Dr. Jackson--the same doctor Mom had last time--walked out into the waiting room, stuffing a pen into his pocket. “Jane Lewis?”
I shot up from my chair. “Is she okay? Is she stable? Can I see her?”
The doctor smiled at me and nodded his head. “Nice to see you again, Mia,” he said. He paused and swallowed hard. “Your mother is in stable condition for now. She has a couple more surgeries scheduled for later on this week. But, as I told you last time, it was a miracle she recovered from the first one so quickly. Many people don’t.” He took a deep breath. “There is a high likelihood that, if she survives, she won’t get back to ever fully function like she was again.”
Tears rolled down my cheeks, and I nodded my head. I knew it. I knew that this was what he’d tell me but hearing it… felt worse than I expected. What was I going to do? How could I help Mom when I couldn’t even help myself?
“Can I see her?” I asked.
“She’s not conscious now, but you’re welcome to check in on her.” He gazed around the room, noticing the four others with me. “But only one at a time, please.”
I followed him through the hallways and gazed into the room she had been in last time: Room 405. The numbers had haunted my dreams too much these past few years. He nodded toward Room 418, and I hesitantly stepped into the room.
Mom laid in the bed, her head shaven to the skin, more scars on her scalp. There was a feeding tube in her neck and oxygen tube for her nose. My brows furrowed, and more tears welled up in my eyes.
I grabbed her hand and intertwined our fingers. “Mom,” I whispered, knowing she couldn’t hear me. “Mom, it’s going to be okay. I promise you that I’m going to do everything I can to get you better.”
And I would do anything I had to do to get her healthier again. I would quit school. I would quit my job. I would dump Mason and find us a studio apartment down in the slums, if I had to. Anything to just spend more time with her like we used to.
When the doctor ushered me out, I gave her one last kiss and walked toward the door. And, then, I closed my eyes, stepped out into the hallway, and dialed Dad’s number. I couldn’t afford any more hospital bills and I didn’t want us to be in debt forever. The phone rang and it rang and it rang and just as I was about to hang up, he answered.
“Mia,” he said in a gruff voice. “Didn’t think I’d ever hear from you again.”
My lips quivered at the mere sound of his voice. I wanted to hang up the phone right then and there. But though all I had for him was anger, I couldn’t hang up. “Dad.”
He chuckled so menacingly at me. “Didn’t think I’d ever hear that again either.”
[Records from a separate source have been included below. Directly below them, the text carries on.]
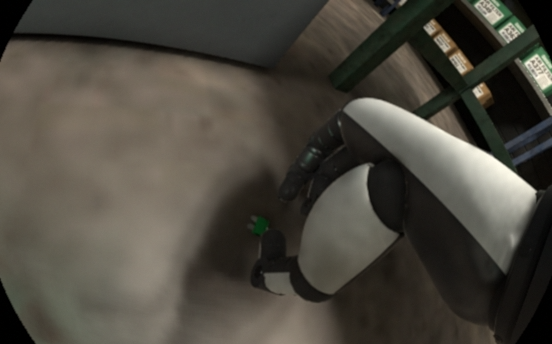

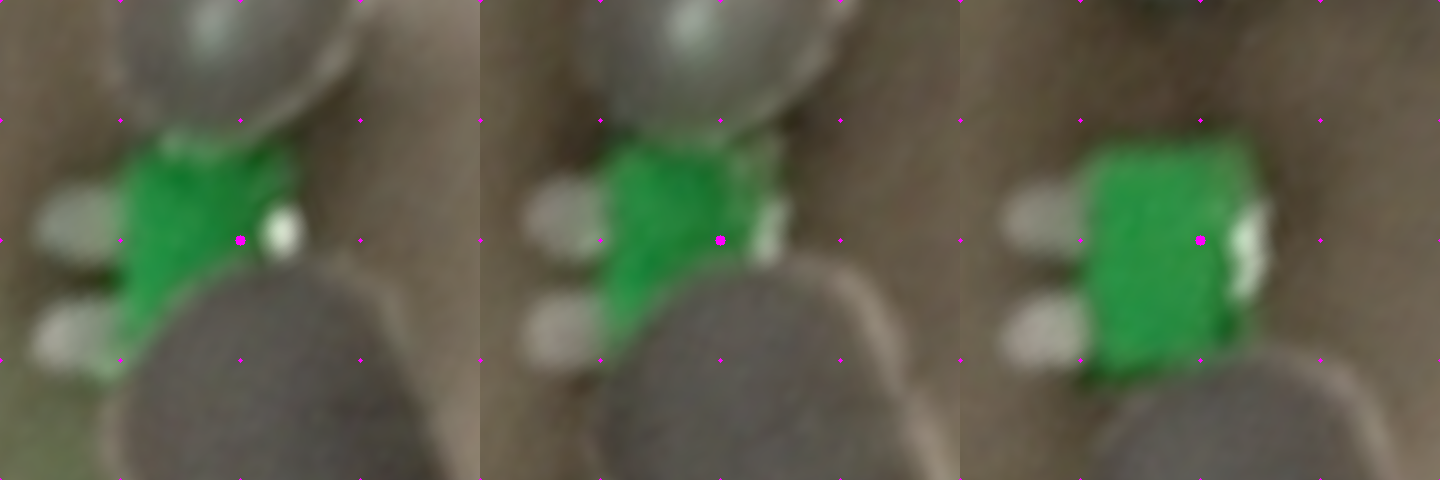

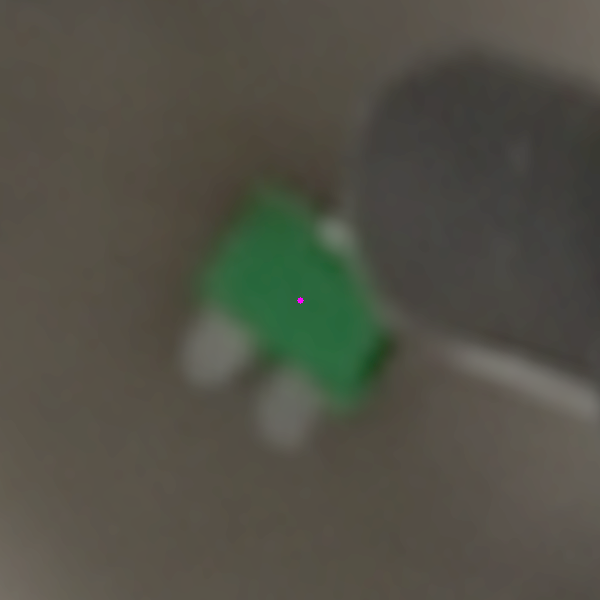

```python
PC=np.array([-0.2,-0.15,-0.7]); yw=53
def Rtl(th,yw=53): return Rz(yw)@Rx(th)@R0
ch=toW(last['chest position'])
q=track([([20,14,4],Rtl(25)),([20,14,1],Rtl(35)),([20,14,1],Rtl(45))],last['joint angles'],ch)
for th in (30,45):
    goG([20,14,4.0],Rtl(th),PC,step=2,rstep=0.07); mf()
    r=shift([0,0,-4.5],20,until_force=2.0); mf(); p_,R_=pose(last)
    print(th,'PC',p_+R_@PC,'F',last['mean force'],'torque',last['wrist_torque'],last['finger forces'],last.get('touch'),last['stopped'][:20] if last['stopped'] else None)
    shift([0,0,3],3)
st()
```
“Mom’s in the hospital again.”
All his pleasantries went right out the window, and the real him finally showed up. “Why are you calling me? Do you think I give a fuck about your mother? She was nothing but a nag.”
Tears welled up in my eyes, and I tried to keep my voice quiet so nobody would hear that I needed help with my finances. It was embarrassing to say the least. “Dad, please… I can’t afford any more hospital bills. We already lost the house.”
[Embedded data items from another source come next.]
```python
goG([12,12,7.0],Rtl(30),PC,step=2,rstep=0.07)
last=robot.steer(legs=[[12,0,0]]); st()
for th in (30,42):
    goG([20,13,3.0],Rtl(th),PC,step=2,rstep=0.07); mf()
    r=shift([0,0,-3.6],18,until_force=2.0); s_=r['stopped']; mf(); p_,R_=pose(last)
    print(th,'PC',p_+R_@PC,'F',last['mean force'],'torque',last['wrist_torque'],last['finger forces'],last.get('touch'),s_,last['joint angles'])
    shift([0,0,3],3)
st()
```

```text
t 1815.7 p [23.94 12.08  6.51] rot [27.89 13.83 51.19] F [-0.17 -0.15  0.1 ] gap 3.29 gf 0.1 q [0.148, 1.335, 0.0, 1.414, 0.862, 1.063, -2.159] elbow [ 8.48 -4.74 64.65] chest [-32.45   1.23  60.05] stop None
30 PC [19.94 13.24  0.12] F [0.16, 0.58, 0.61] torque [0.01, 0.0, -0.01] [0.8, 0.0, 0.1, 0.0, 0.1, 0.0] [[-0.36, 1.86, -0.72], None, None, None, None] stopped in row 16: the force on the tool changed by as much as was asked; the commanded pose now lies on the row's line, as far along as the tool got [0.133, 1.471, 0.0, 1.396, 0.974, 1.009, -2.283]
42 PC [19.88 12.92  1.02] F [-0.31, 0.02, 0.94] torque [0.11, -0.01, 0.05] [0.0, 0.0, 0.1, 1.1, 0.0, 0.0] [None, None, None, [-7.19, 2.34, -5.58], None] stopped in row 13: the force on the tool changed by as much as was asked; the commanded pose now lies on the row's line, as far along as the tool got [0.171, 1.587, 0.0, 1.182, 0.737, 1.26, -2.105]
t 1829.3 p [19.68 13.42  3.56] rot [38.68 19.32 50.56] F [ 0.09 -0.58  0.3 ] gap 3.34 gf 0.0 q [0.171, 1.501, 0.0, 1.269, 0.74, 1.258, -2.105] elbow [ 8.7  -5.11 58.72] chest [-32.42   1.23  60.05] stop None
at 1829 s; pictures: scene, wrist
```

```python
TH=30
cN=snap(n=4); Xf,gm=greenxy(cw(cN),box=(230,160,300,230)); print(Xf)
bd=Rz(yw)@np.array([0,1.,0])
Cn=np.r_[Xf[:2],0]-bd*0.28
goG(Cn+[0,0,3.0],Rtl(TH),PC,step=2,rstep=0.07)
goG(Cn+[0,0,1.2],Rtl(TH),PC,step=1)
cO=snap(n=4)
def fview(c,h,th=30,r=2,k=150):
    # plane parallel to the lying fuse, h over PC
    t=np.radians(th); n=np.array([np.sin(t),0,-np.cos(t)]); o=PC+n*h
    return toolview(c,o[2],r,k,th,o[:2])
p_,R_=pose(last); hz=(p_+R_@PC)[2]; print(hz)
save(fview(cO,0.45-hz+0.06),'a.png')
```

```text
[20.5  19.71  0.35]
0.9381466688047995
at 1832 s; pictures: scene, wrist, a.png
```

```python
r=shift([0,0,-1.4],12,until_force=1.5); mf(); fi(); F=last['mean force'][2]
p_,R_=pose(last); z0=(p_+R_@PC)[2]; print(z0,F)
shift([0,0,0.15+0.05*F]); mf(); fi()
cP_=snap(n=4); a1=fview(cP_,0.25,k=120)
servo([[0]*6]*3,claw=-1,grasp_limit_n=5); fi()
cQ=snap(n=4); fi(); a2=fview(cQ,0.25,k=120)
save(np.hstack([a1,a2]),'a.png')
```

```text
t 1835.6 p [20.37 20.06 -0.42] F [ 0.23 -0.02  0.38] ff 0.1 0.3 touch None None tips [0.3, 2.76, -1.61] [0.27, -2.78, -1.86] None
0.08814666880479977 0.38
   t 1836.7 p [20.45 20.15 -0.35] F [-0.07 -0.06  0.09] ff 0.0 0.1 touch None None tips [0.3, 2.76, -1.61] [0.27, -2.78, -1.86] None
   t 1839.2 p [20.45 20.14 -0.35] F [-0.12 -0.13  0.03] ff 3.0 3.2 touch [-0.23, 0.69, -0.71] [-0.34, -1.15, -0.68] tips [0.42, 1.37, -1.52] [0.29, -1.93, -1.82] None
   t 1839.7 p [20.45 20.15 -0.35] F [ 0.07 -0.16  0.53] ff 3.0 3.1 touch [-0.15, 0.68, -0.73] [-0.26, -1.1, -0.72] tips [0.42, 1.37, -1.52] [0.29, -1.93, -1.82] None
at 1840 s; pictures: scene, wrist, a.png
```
I felt like such shit for calling him. I knew he wouldn’t help me.
“You’re the only person I have that can help me,” I whispered, brushing a stray tear off my cheek. Some nurses walked down the hall, and I leaned against the wall, resting my forehead on it. “Please.”
“What do you want me to do?” I asked, so desperately. “I’ll do anything. All I need is a few thousand.” It was a lie. I needed more. Way more. But anything would do right now.
“No,” he said again, his voice stern. “Your mother is not my problem anymore.”
“What about me?” I asked, louder than I meant. “I’m your daughter.” When I saw Mason gaze into the hallway from the waiting room, I quietened my voice. “I’m your daughter and I’m struggling. Don’t you care about me?”
He stayed silent for a long time, then sighed through his nose. “You’re an adult, Mia.”
“And you’re just an asshole,” I said, slamming my already cracked phone on the ground, resting my back against the wall, and sliding down to sit on the ground. “Just a fucking asshole.”